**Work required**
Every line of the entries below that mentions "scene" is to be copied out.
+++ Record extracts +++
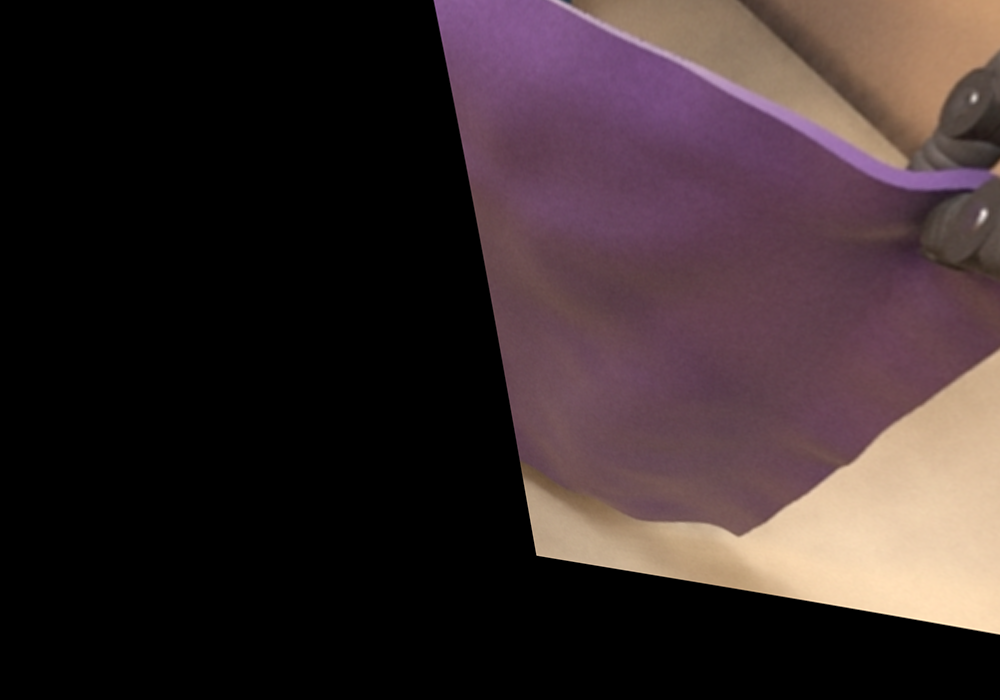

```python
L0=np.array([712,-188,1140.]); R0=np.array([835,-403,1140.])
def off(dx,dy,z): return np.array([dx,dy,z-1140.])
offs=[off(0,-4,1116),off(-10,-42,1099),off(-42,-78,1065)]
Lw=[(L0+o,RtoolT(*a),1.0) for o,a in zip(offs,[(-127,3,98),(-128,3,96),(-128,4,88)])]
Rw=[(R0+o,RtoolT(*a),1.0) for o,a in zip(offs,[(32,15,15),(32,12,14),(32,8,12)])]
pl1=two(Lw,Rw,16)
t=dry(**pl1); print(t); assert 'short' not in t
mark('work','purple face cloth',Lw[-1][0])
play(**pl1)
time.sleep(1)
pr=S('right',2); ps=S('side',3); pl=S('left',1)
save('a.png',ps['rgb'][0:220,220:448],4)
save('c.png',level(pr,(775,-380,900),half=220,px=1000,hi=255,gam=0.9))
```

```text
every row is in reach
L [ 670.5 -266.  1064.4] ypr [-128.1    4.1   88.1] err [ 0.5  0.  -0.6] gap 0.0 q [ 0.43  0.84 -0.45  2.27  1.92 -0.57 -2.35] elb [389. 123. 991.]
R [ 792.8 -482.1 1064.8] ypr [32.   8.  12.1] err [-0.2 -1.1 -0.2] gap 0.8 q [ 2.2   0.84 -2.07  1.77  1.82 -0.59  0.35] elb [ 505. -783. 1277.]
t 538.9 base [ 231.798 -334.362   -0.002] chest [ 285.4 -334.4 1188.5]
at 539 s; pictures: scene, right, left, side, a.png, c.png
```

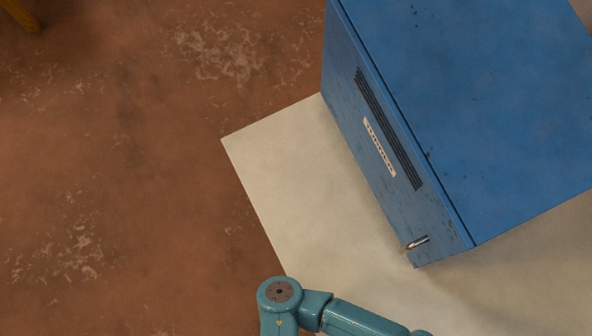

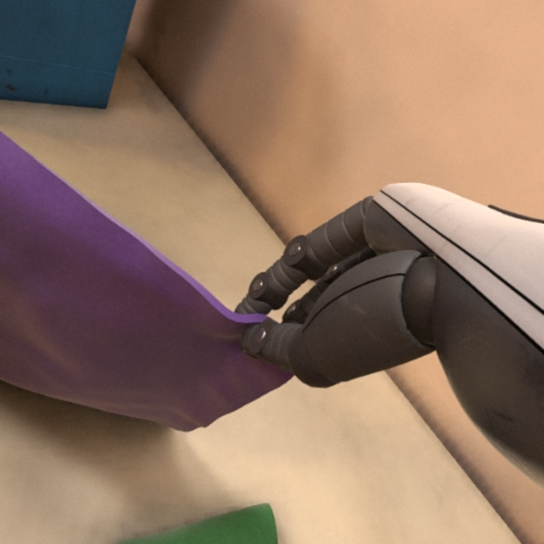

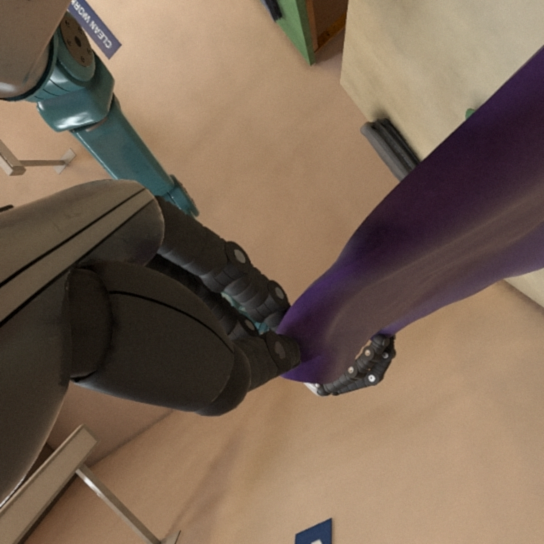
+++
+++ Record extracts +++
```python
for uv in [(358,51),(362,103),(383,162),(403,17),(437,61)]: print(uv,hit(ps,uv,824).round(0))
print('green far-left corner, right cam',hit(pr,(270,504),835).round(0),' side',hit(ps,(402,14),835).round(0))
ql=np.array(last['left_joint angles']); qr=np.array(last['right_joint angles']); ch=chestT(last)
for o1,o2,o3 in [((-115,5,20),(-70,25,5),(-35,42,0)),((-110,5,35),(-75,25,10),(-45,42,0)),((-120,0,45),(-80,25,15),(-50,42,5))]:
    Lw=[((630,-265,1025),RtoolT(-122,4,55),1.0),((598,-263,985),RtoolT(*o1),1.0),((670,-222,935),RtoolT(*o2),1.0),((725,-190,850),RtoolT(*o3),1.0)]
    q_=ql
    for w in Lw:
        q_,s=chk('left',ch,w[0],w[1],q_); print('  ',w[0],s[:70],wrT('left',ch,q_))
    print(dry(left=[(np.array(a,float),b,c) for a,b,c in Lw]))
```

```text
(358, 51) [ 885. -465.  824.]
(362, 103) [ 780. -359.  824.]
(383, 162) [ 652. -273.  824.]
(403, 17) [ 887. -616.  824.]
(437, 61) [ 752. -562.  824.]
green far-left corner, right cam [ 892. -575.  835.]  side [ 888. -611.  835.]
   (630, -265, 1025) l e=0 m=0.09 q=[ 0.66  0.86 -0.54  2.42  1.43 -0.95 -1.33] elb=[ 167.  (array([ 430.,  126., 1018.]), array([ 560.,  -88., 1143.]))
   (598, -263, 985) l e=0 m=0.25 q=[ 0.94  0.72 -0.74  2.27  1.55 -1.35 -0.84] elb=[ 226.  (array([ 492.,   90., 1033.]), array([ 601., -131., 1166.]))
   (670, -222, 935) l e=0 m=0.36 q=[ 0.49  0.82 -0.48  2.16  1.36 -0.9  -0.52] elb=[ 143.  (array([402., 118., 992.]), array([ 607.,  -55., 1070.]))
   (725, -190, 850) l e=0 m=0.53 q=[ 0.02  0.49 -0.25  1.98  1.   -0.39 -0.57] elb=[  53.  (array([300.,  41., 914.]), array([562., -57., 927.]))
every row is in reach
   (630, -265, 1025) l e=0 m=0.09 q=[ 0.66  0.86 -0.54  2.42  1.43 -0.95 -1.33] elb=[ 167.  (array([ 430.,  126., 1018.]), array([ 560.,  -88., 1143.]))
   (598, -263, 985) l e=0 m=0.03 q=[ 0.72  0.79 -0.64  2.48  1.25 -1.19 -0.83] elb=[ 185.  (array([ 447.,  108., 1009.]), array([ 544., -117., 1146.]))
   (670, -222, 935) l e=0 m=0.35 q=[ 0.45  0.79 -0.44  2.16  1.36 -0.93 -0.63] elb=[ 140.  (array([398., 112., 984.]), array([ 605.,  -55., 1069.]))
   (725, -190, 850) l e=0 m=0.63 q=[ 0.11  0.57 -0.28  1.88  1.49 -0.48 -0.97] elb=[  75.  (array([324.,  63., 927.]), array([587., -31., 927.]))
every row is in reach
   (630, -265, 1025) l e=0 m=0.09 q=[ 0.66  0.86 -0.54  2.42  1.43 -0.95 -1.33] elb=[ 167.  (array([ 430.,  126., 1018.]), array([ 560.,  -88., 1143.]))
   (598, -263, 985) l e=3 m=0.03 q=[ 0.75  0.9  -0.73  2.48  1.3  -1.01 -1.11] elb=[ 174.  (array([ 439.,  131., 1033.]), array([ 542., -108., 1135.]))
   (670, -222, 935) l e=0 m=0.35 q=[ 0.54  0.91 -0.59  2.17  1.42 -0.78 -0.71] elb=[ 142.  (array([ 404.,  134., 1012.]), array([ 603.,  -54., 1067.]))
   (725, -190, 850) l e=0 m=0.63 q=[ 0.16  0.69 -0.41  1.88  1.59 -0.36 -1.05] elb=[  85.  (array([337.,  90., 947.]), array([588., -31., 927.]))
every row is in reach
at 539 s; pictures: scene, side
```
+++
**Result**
at 539 s; pictures: scene, right, left, side, a.png, c.png
at 539 s; pictures: scene, side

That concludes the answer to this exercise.